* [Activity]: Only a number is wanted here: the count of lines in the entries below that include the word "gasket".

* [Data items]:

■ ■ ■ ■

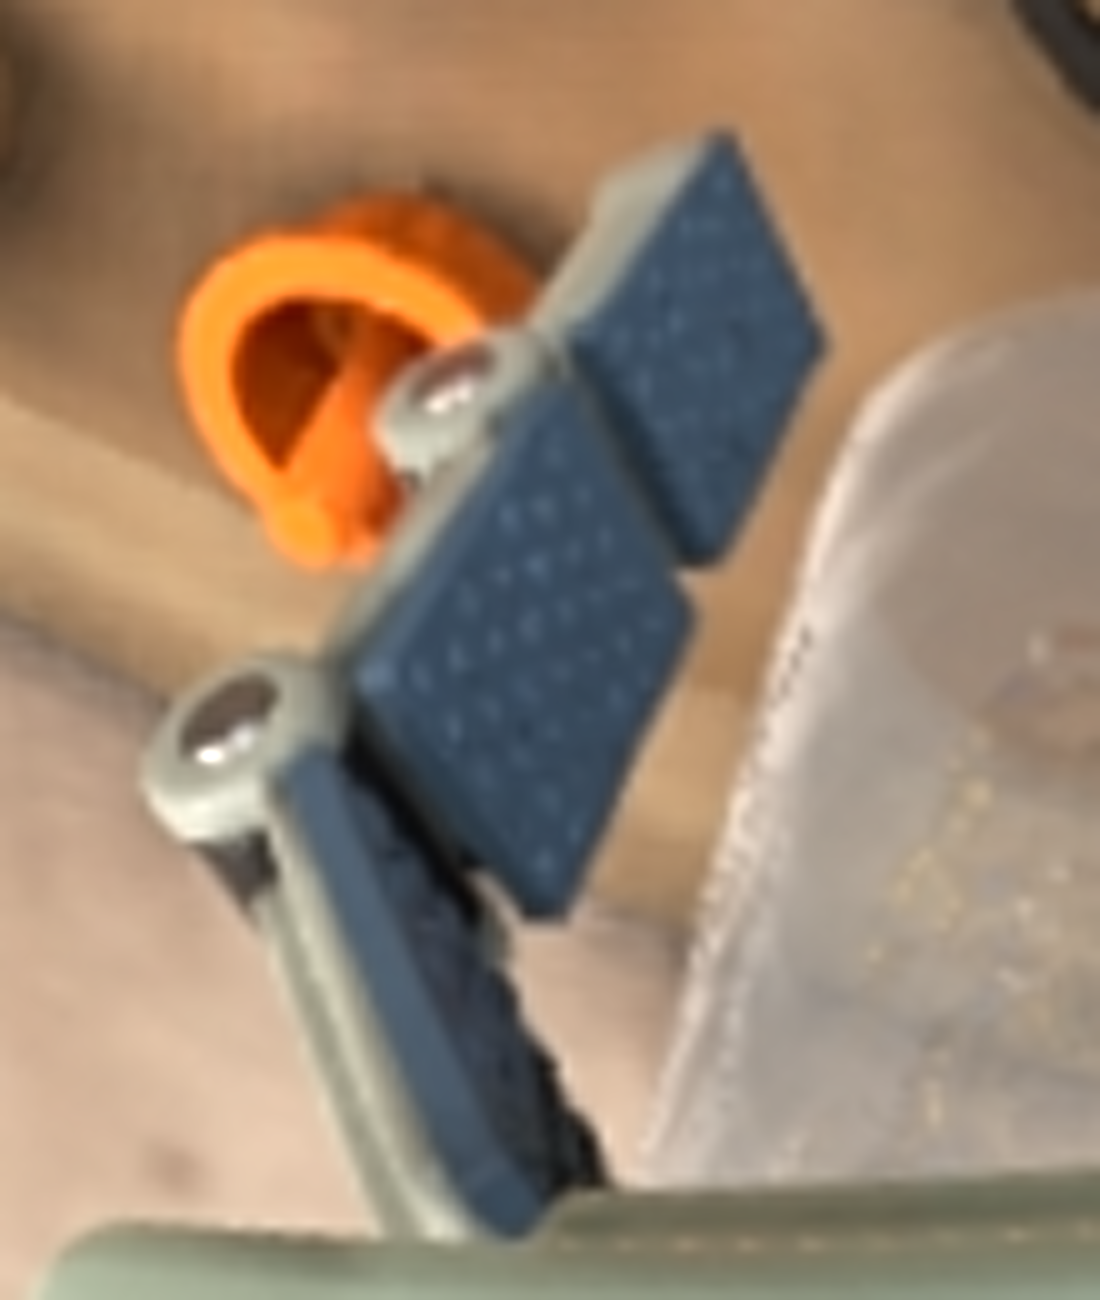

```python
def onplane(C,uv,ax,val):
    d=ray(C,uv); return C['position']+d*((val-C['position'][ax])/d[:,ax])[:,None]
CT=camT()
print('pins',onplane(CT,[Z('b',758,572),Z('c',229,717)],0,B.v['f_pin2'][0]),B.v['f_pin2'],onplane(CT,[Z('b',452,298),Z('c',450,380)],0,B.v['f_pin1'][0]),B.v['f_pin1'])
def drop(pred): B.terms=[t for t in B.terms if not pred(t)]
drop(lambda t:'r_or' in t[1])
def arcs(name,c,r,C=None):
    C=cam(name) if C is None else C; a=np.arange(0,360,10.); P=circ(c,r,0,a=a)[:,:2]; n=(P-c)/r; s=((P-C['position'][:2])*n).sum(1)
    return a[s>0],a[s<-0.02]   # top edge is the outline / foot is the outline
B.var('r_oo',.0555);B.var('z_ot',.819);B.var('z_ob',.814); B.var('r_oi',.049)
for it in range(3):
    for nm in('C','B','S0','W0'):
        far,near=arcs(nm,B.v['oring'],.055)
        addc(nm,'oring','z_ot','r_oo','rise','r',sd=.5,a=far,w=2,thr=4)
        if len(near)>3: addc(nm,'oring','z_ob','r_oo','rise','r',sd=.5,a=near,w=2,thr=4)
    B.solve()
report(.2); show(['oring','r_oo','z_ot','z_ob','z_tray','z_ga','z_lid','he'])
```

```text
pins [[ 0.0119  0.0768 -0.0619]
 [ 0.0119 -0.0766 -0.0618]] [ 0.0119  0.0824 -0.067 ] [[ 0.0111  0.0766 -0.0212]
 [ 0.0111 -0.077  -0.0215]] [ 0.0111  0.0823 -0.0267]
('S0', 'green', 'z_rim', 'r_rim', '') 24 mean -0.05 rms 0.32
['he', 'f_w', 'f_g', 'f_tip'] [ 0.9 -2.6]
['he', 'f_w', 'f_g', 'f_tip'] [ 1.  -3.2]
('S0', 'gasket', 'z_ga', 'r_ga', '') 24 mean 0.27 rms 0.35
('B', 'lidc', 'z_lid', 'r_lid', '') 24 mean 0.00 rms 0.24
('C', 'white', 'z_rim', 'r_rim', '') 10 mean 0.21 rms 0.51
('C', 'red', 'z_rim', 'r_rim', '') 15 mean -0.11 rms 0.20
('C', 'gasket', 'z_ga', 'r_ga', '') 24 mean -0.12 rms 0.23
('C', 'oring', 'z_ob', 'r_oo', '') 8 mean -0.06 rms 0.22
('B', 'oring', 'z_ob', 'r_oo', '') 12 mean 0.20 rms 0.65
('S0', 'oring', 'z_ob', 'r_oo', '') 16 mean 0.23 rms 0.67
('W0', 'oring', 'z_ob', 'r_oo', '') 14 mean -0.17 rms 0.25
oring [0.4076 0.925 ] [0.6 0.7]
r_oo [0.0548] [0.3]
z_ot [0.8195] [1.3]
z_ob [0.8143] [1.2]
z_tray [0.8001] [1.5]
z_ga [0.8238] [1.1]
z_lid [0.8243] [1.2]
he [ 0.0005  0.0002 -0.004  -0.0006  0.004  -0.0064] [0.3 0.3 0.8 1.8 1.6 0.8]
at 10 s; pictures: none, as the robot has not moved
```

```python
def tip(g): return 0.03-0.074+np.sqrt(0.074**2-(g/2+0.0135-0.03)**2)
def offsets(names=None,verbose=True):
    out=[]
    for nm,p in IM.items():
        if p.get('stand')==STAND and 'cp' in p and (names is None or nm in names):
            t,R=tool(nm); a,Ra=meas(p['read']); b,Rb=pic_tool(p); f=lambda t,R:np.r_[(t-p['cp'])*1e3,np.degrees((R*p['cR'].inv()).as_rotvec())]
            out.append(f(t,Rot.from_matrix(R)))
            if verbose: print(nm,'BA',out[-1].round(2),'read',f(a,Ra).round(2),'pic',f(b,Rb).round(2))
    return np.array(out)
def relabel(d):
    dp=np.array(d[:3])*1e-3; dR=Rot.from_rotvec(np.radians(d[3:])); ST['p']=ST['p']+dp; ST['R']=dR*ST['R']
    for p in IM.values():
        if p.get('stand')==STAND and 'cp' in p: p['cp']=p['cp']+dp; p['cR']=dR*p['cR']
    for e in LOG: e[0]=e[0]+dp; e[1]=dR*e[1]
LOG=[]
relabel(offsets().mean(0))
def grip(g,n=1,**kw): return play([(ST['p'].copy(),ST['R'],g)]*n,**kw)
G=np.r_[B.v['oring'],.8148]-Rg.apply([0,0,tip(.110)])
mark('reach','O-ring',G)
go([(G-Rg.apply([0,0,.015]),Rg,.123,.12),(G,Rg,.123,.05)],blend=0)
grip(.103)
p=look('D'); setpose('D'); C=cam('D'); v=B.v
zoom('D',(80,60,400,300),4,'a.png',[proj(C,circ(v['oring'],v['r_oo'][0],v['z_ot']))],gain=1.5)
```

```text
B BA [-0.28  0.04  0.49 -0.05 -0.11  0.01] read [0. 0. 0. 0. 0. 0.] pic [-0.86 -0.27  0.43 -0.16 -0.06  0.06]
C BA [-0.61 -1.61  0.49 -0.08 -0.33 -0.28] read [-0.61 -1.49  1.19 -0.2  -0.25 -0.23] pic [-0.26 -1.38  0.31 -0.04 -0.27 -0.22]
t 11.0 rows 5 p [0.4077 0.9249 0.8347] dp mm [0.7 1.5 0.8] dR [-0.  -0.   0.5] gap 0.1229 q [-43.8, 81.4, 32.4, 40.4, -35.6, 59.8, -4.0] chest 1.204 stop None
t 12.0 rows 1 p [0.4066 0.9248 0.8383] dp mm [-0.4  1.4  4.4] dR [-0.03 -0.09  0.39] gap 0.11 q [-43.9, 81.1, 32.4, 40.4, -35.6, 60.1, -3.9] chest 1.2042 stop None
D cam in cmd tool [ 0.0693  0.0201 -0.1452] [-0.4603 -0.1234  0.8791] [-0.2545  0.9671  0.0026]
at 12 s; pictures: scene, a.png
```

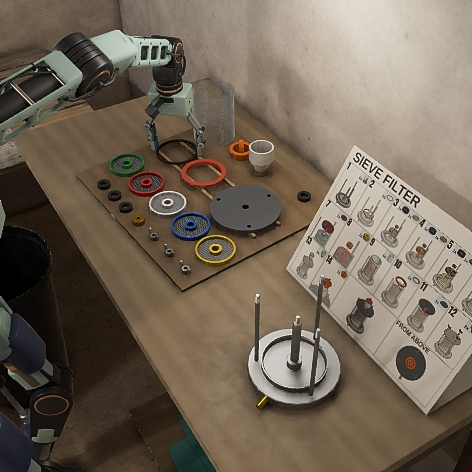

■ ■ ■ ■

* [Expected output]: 2